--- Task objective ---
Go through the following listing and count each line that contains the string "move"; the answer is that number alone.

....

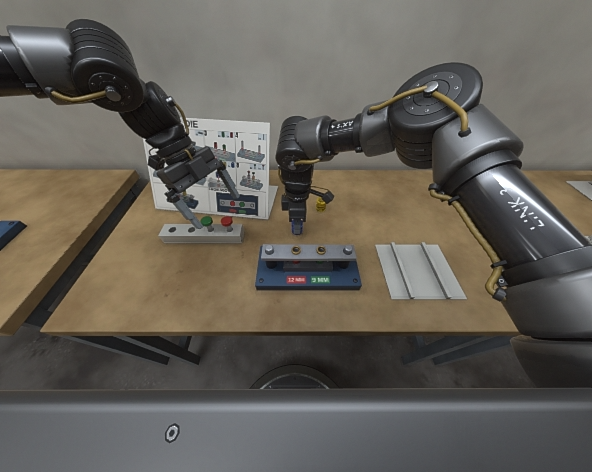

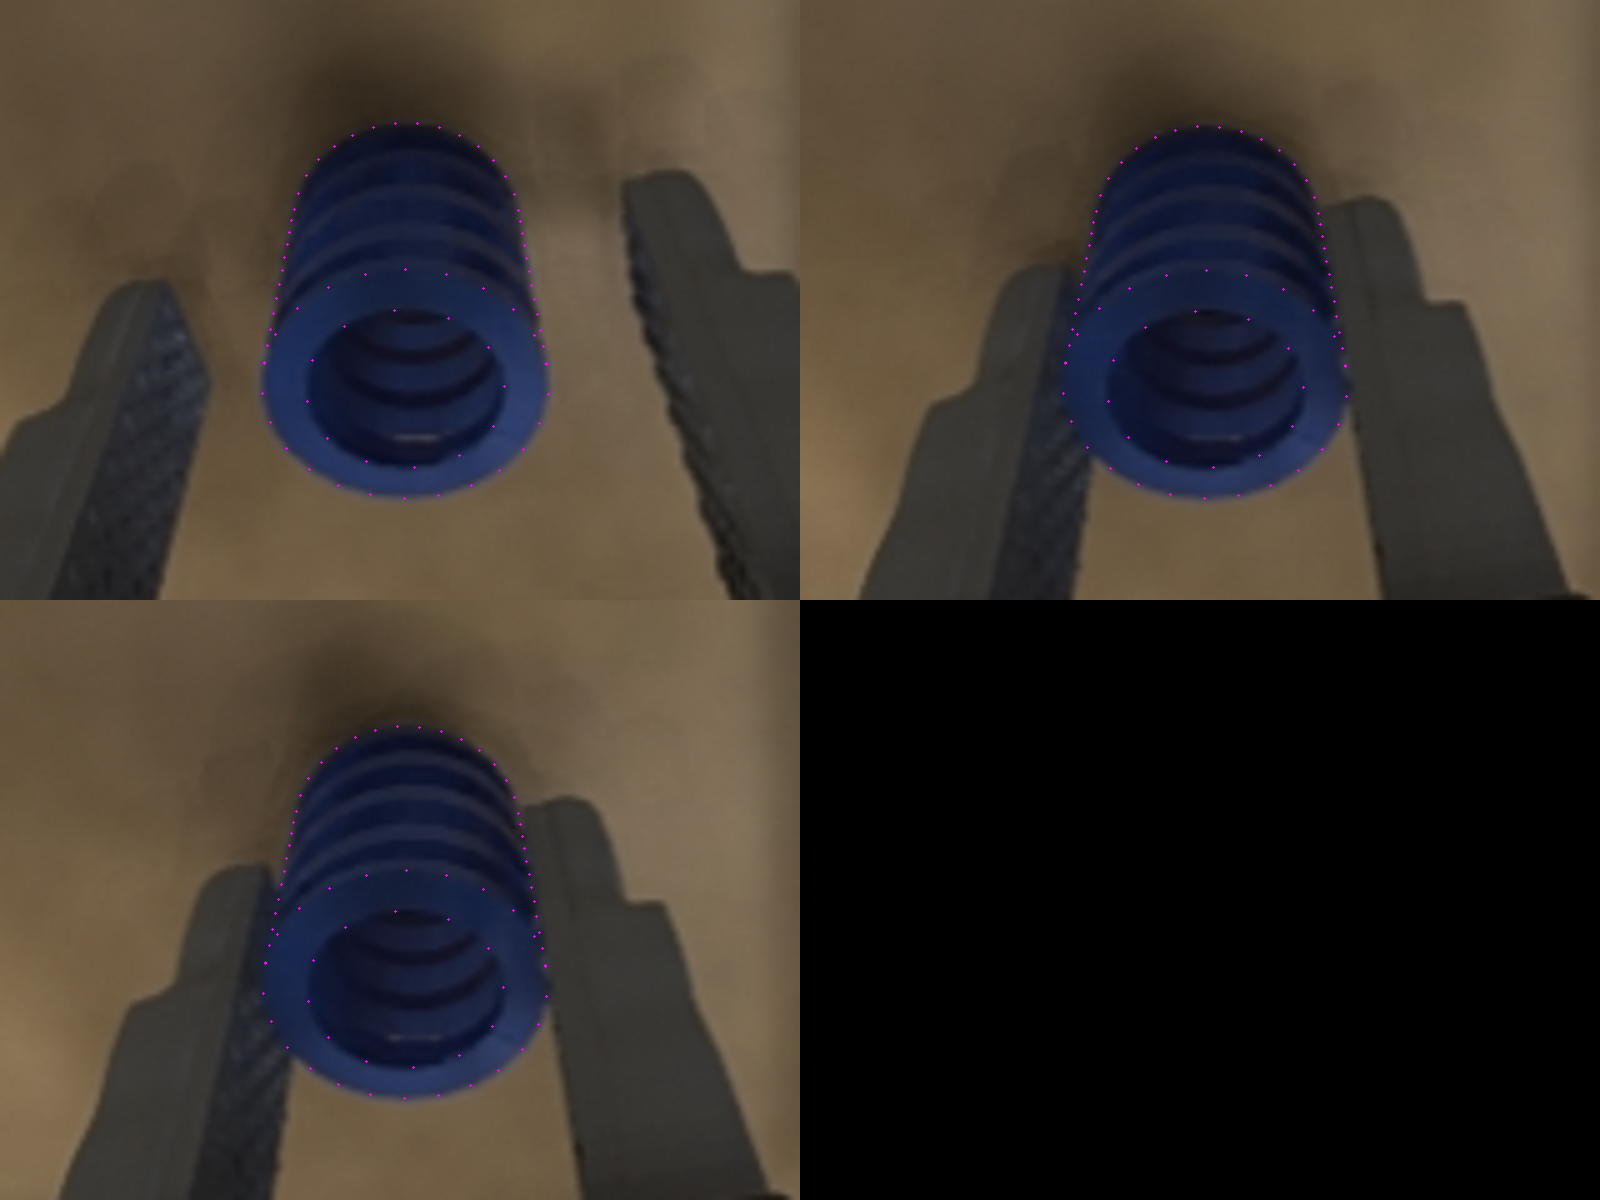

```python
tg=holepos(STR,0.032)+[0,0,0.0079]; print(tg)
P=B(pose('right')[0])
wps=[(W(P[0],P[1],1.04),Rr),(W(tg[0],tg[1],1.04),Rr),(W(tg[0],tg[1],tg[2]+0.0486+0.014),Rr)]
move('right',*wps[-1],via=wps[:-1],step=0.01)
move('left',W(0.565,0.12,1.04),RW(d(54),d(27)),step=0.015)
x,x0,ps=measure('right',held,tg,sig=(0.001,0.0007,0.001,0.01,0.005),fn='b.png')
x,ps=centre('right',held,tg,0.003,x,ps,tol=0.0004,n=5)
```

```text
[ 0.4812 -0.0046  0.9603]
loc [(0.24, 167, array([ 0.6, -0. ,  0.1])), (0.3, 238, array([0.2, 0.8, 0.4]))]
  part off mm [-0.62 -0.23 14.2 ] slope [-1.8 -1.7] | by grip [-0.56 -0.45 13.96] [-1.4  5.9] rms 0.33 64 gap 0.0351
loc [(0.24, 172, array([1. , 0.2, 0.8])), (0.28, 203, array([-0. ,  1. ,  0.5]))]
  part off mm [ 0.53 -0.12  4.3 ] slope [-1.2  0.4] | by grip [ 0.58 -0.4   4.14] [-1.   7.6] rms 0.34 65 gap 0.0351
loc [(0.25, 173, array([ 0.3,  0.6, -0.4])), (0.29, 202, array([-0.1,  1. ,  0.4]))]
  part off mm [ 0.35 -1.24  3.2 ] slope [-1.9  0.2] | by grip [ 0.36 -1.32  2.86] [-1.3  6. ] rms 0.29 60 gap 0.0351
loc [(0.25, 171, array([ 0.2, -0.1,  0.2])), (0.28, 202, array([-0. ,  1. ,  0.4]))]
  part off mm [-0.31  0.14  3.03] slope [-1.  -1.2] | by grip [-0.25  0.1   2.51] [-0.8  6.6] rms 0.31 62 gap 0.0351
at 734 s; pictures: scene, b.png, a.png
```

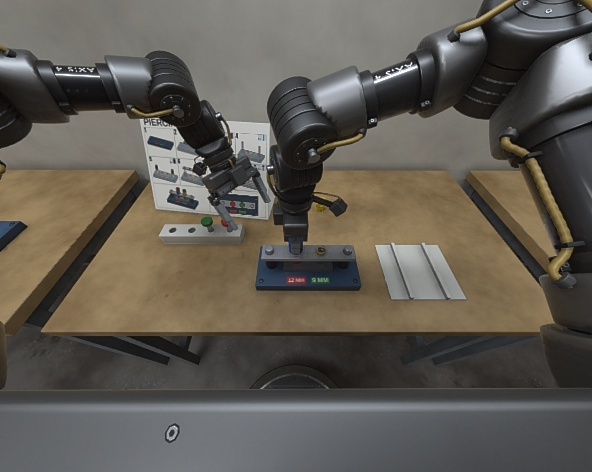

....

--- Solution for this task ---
2